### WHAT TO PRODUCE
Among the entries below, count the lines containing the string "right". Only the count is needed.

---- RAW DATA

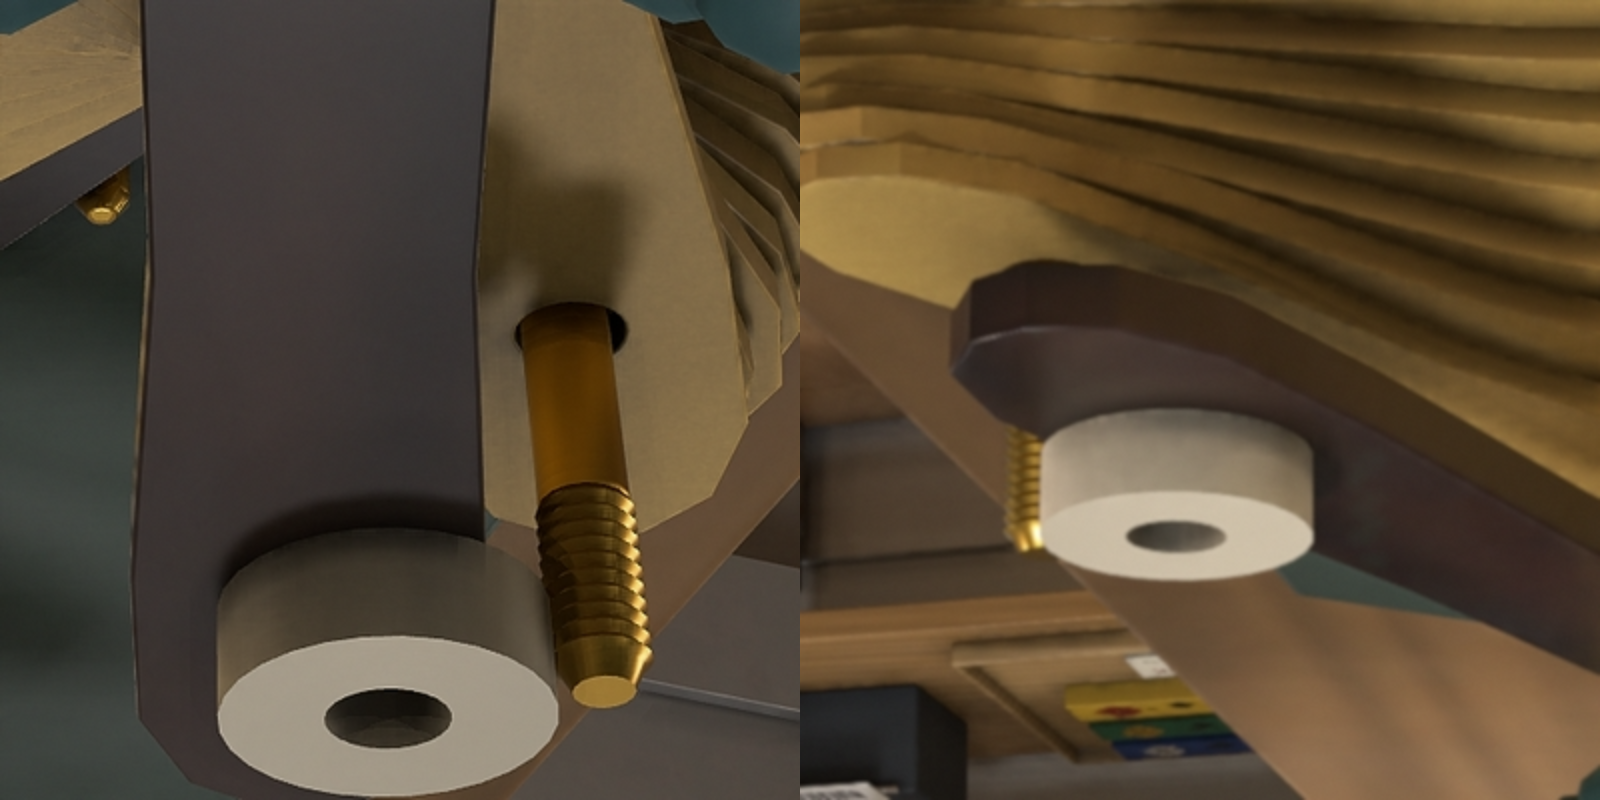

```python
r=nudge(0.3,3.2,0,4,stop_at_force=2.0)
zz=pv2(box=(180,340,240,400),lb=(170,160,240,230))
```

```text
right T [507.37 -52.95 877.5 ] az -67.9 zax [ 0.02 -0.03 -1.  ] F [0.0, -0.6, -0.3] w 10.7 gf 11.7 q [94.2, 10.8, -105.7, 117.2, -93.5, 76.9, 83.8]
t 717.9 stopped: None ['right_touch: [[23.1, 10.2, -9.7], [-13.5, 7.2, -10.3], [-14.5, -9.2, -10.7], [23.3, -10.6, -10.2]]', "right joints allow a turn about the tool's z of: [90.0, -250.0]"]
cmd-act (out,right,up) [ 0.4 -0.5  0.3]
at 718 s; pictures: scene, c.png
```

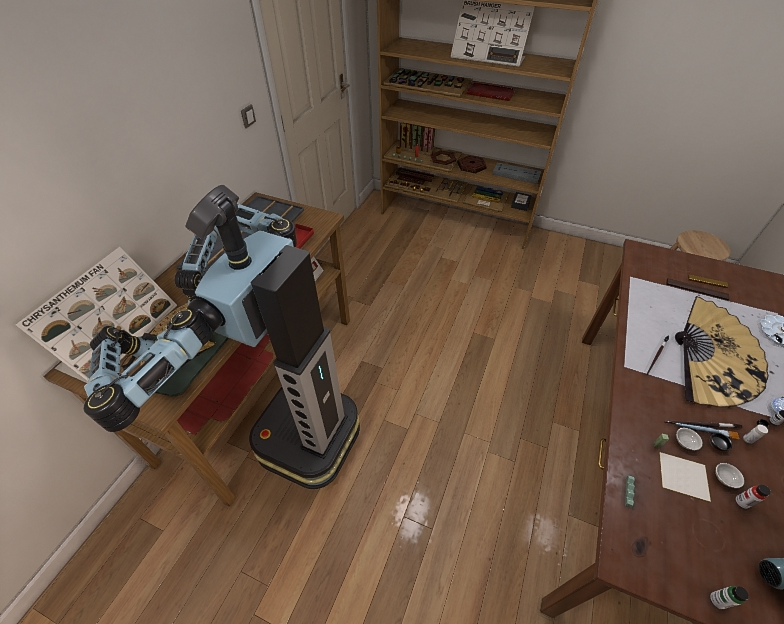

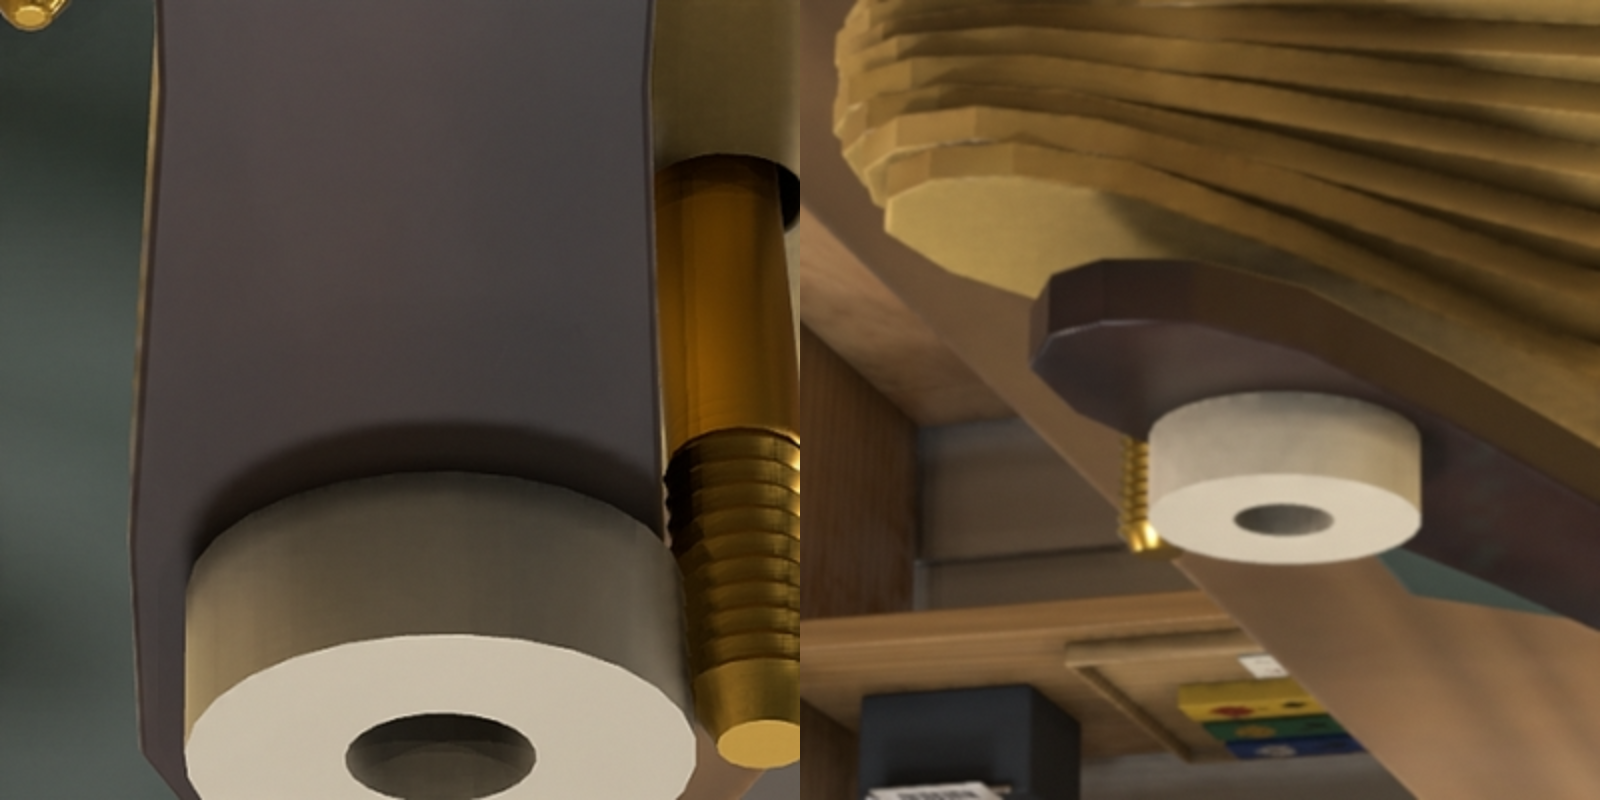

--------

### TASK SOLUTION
3